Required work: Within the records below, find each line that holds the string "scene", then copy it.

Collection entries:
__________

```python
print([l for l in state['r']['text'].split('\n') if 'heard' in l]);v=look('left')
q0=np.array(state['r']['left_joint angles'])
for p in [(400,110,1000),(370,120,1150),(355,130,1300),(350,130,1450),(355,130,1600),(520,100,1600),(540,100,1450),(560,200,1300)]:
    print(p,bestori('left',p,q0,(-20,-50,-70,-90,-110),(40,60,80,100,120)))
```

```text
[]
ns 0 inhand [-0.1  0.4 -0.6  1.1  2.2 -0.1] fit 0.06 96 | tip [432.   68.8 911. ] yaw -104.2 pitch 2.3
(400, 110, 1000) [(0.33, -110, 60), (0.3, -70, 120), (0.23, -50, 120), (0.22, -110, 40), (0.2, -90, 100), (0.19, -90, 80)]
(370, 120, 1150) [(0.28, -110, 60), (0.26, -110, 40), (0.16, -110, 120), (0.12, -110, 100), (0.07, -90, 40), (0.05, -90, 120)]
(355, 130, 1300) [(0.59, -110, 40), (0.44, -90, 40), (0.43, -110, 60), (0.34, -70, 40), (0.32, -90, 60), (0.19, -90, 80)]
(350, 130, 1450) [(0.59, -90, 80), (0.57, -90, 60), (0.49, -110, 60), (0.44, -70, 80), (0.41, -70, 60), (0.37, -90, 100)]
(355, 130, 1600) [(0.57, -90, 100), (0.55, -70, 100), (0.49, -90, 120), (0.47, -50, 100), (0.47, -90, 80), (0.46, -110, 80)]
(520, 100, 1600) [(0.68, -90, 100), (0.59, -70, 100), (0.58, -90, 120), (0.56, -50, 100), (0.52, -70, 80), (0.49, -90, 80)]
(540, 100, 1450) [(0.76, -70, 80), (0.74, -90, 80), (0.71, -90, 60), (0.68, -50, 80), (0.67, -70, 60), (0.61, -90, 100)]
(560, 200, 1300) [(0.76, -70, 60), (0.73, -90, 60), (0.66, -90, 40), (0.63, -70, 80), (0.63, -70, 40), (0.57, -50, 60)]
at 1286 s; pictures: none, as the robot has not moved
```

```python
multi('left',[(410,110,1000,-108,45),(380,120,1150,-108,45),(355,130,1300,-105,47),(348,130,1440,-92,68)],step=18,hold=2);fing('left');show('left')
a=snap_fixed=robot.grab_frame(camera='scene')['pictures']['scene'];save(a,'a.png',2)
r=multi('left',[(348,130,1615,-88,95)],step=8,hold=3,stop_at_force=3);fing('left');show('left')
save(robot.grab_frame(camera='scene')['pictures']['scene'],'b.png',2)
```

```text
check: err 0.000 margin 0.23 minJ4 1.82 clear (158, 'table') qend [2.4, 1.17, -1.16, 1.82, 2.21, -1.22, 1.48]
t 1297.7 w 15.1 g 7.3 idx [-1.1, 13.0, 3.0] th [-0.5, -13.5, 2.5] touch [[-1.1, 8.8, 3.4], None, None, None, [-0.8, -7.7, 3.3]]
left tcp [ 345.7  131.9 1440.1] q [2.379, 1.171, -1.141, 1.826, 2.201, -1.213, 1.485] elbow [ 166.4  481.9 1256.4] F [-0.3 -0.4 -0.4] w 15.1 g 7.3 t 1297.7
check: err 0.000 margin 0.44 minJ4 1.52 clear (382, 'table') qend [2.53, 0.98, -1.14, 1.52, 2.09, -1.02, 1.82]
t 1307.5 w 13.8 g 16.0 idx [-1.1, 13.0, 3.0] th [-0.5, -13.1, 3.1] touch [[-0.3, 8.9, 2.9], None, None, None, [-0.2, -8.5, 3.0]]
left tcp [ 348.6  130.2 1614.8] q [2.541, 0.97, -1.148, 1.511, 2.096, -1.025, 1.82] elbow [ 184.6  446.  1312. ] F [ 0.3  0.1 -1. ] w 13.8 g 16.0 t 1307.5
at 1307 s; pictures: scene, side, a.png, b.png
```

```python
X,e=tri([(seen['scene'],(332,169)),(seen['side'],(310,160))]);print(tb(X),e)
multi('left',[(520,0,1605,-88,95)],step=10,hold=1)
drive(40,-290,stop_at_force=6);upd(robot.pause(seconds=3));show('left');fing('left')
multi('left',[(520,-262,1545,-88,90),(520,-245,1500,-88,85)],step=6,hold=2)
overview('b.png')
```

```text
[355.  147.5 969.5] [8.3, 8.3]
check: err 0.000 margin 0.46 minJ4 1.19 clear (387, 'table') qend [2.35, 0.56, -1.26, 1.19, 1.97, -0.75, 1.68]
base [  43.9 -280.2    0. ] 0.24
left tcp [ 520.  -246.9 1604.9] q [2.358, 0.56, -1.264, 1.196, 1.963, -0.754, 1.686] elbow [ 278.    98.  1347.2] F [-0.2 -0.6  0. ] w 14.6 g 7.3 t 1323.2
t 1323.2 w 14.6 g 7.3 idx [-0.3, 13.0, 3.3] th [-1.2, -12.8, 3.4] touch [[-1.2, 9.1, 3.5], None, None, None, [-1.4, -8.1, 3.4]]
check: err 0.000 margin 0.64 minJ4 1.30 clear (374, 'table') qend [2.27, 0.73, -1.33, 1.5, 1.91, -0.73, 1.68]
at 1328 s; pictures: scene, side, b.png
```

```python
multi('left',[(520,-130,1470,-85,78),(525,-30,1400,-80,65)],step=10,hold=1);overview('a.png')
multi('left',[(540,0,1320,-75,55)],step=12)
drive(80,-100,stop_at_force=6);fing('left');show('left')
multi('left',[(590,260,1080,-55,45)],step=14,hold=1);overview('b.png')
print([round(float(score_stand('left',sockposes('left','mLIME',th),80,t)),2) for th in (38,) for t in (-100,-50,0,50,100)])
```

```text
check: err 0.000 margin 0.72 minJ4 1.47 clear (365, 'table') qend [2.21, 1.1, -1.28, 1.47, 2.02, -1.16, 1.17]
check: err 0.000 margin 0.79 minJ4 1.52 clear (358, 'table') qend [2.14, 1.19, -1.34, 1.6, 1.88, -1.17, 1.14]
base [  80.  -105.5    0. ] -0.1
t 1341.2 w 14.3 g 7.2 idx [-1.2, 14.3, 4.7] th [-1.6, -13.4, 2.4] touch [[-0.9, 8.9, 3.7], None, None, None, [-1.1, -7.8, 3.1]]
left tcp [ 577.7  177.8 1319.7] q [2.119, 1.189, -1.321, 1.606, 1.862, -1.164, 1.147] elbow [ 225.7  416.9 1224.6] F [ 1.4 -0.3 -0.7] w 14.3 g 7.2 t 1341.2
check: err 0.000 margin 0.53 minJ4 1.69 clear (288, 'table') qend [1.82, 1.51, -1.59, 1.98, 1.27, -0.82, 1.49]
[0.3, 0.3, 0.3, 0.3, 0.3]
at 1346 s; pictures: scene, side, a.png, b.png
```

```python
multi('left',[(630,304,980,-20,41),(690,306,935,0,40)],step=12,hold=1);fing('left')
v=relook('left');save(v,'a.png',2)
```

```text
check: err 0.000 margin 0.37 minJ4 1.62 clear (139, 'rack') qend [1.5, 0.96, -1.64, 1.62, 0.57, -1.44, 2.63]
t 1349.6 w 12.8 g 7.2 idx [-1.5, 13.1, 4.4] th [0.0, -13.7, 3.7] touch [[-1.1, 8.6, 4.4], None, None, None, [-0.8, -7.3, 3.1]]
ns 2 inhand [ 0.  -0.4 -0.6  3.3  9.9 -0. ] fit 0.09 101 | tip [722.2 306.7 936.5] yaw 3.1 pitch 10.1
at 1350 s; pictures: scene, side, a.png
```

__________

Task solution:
a=snap_fixed=robot.grab_frame(camera='scene')['pictures']['scene'];save(a,'a.png',2)
save(robot.grab_frame(camera='scene')['pictures']['scene'],'b.png',2)
at 1307 s; pictures: scene, side, a.png, b.png
X,e=tri([(seen['scene'],(332,169)),(seen['side'],(310,160))]);print(tb(X),e)
at 1328 s; pictures: scene, side, b.png
at 1346 s; pictures: scene, side, a.png, b.png
at 1350 s; pictures: scene, side, a.png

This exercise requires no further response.